Suit: NASA specialist axed over intelligent design

LOS ANGELES (AP) - NASA’s Jet Propulsion Laboratory has landed robotic explorers on the surface of Mars, sent probes to outer planets and operates a worldwide network of antennas that communicates with interplanetary spacecraft.

Its latest mission is defending itself in a workplace lawsuit filed by a former computer specialist who claims he was demoted _ and then let go _ for promoting his views on intelligent design, the belief that a higher power must have had a hand in creation because life is too complex to have developed through evolution alone.

David Coppedge, who worked as a “team lead” on the Cassini mission exploring Saturn and its many moons, alleges that he was discriminated against because he engaged his co-workers in conversations about intelligent design and handed out DVDs on the idea while at work. Coppedge lost his “team lead” title in 2009 and was let go last year after 15 years on the mission.

Opening statements are expected to begin Monday in Los Angeles Superior Court after two years of legal wrangling in a case that has generated interest among supporters of intelligent design. The Alliance Defense Fund, a Christian civil rights group, and the Discovery Institute, a proponent of intelligent design, are both supporting Coppedge’s case.
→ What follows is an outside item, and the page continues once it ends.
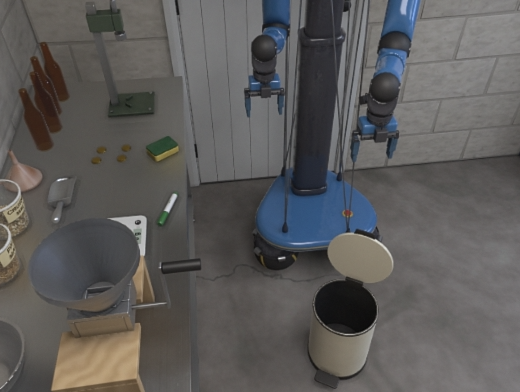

“It’s part of a pattern. There is basically a war on anyone who dissents from Darwin and we’ve seen that for several years,” said John West, associate director of Center for Science and Culture at the Seattle-based Discovery Institute. “This is free speech, freedom of conscience 101.”

The National Center for Science Education, which rejects intelligent design as thinly veiled creationism, is also watching the case and has posted all the legal filings on its website.

“It would be unfortunate if the court took what seems to be a fairly straightforward employment law case and allowed it to become this tangled mess of trying to adjudicate scientific matters,” said Josh Rosenau, NCSE’s programs and policy director. “It looks like a pretty straightforward case. The mission that he was working on was winding down and he was laid off.”

Coppedge’s attorney, William Becker, says his client was singled out by his bosses because they perceived his belief in intelligent design to be religious. Coppedge had a reputation around JPL as an evangelical Christian and other interactions with co-workers led some to label him as a Christian conservative, Becker said.

In the lawsuit, Coppedge says he believes other things also led to his demotion, including his support for a state ballot measure that sought to define marriage as limited to heterosexual couples and his request to rename the annual holiday party a “Christmas party.”

David had this reputation for being a Christian, for being a practicing one. He did not go around evangelizing or proselytizing. But if he found out that someone was a Christian he would say, `Oh that’s interesting, what denomination are you?’” Becker said.

“He’s not apologizing for who he is. He’s an evangelical Christian.”

In an emailed statement, JPL dismissed Coppedge’s claims. In court papers, lawyers for the California Institute of Technology, which manages JPL for NASA, said Coppedge received a written warning because his co-workers complained of harassment. They also said Coppedge lost his “team lead” status because of ongoing conflicts with others.

Caltech lawyers contend Coppedge was one of two Cassini technicians and among 246 JPL employees let go last year due to planned budget cuts.

While the case has attracted interest because of the controversial nature of intelligent design, it is at its heart a straightforward discrimination case, said Eugene Volokh, a professor of First Amendment law at the University of California, Los Angeles School of Law.

“The question is whether the plaintiff was fired simply because he was wasting people’s time and bothering them in ways that would have led him to being fired regardless of whether it was about religion or whether he was treated worse based on the religiosity of his beliefs,” said Volokh. “If he can show that, then he’s got a good case.”